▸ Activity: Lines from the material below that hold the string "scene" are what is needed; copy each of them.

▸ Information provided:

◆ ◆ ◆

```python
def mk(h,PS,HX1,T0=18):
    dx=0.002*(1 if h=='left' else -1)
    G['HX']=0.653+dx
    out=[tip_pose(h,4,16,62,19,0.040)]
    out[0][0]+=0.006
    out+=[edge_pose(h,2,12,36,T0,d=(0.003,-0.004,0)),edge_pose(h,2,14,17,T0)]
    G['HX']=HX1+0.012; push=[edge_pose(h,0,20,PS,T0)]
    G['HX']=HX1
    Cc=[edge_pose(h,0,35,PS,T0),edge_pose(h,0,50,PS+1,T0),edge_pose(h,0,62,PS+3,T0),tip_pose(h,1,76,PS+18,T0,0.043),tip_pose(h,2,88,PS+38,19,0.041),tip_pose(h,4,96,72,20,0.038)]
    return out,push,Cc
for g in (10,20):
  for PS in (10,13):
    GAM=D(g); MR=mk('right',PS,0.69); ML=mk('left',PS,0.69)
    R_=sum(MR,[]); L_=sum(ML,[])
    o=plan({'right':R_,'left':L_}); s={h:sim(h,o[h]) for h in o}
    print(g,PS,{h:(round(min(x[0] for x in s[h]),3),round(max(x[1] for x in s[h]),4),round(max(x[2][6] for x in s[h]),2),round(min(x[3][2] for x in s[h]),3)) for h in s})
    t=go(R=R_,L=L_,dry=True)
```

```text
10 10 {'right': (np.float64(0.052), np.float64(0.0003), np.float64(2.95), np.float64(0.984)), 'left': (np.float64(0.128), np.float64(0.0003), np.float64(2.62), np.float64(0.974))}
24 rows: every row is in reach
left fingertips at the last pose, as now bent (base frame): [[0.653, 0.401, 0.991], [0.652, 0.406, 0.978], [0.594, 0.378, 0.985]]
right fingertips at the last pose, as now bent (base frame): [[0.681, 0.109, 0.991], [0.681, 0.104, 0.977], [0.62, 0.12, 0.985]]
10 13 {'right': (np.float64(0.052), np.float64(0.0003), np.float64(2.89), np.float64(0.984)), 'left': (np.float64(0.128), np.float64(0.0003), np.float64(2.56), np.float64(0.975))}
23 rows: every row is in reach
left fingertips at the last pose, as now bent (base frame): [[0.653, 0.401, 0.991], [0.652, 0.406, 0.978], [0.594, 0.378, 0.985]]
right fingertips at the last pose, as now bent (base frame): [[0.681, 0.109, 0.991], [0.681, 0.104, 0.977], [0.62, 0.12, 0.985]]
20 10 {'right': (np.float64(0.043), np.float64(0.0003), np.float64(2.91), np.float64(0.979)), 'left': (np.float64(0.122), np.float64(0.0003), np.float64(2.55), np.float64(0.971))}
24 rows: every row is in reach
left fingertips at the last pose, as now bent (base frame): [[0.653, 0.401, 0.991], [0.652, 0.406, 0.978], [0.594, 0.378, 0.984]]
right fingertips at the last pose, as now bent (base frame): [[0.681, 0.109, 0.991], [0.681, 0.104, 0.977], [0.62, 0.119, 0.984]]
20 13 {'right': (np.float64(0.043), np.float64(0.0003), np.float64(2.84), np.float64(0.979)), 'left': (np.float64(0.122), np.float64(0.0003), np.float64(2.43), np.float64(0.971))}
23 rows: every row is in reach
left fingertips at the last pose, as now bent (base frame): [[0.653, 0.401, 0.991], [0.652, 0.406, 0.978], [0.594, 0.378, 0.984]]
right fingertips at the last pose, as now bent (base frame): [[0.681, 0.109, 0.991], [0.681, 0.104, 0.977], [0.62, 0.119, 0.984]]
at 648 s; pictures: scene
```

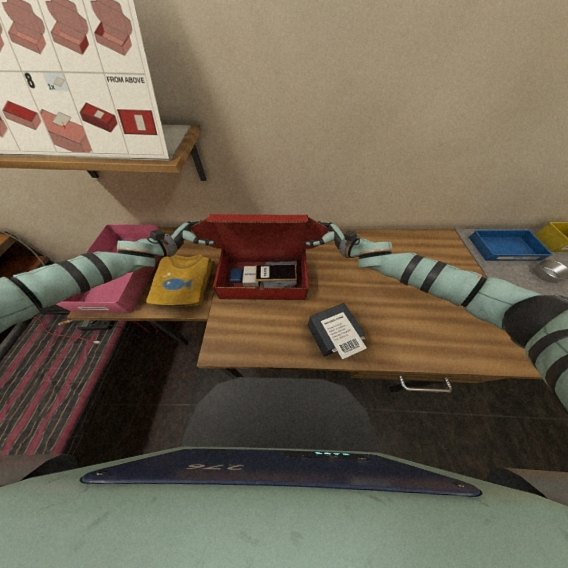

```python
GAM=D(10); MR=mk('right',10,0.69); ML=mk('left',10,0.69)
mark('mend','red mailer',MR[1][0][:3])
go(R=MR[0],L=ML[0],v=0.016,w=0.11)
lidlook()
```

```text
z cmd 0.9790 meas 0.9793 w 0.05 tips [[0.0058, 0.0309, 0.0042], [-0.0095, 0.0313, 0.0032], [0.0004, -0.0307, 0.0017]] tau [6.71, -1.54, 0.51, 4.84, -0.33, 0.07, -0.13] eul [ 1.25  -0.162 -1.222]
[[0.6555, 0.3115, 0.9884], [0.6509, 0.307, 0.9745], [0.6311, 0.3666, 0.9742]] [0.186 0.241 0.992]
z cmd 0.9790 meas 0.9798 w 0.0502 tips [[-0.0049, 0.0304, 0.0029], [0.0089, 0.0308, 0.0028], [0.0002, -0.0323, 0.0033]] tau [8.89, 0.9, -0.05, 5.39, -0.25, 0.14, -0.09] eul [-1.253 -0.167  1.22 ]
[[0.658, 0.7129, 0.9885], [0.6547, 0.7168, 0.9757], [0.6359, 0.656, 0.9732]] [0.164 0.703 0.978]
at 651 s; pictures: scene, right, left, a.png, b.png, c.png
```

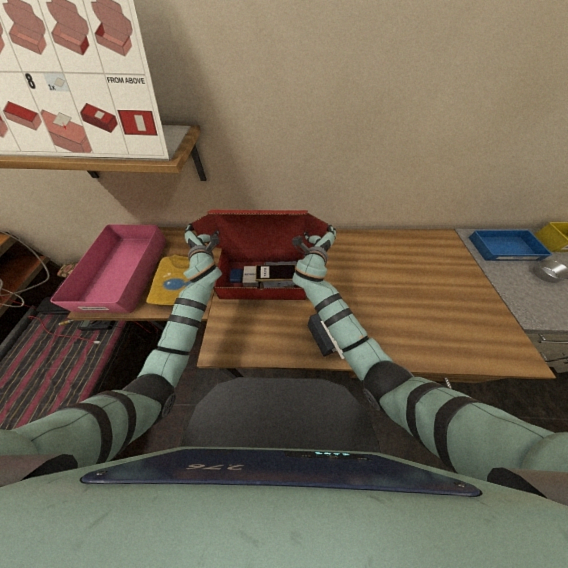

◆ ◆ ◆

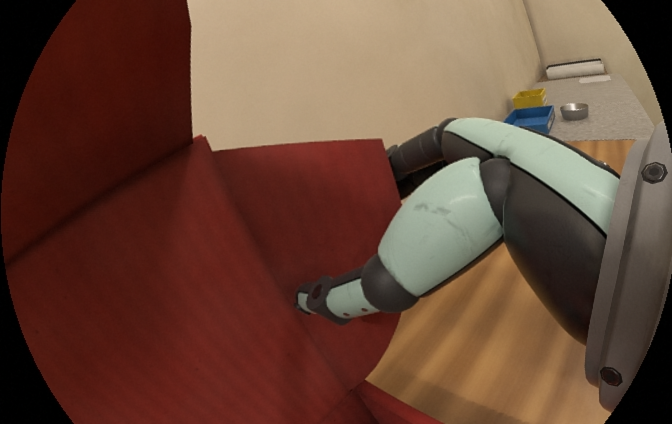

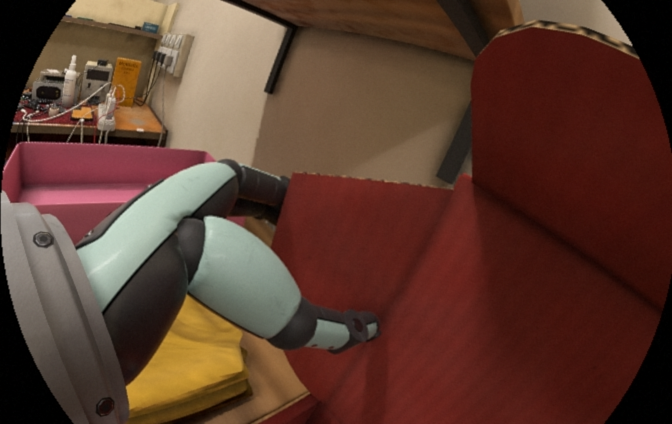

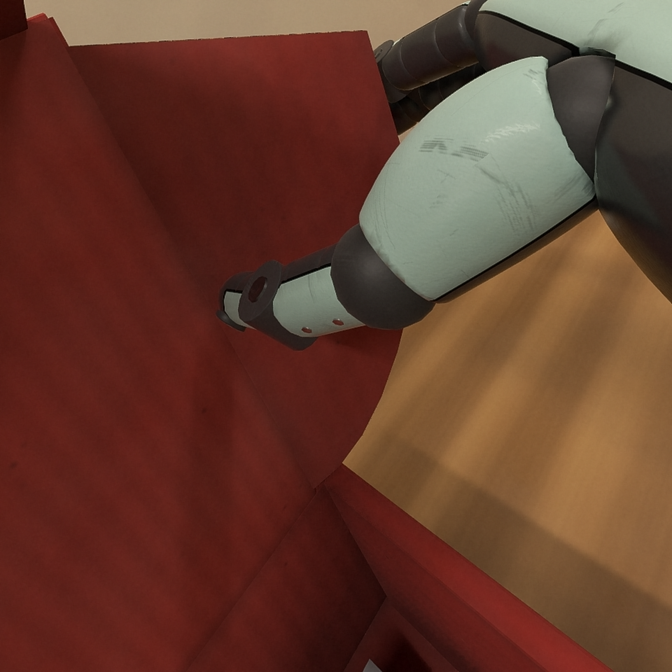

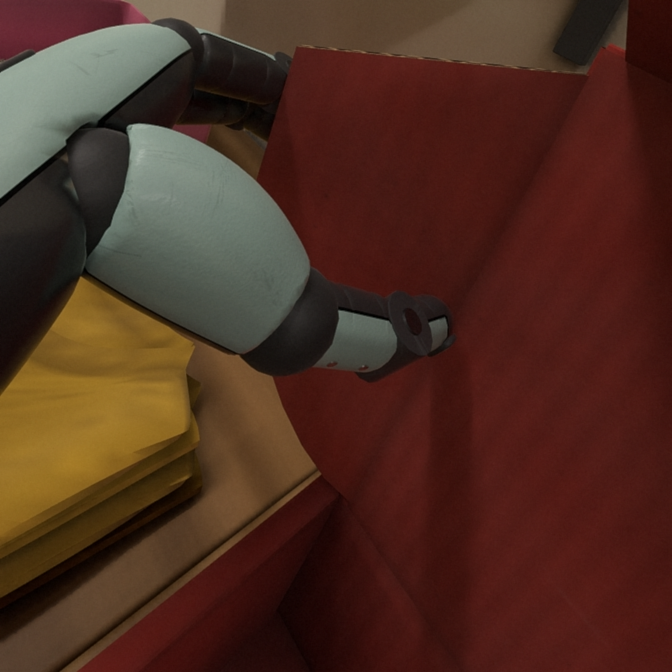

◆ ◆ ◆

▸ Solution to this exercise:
at 648 s; pictures: scene
at 651 s; pictures: scene, right, left, a.png, b.png, c.png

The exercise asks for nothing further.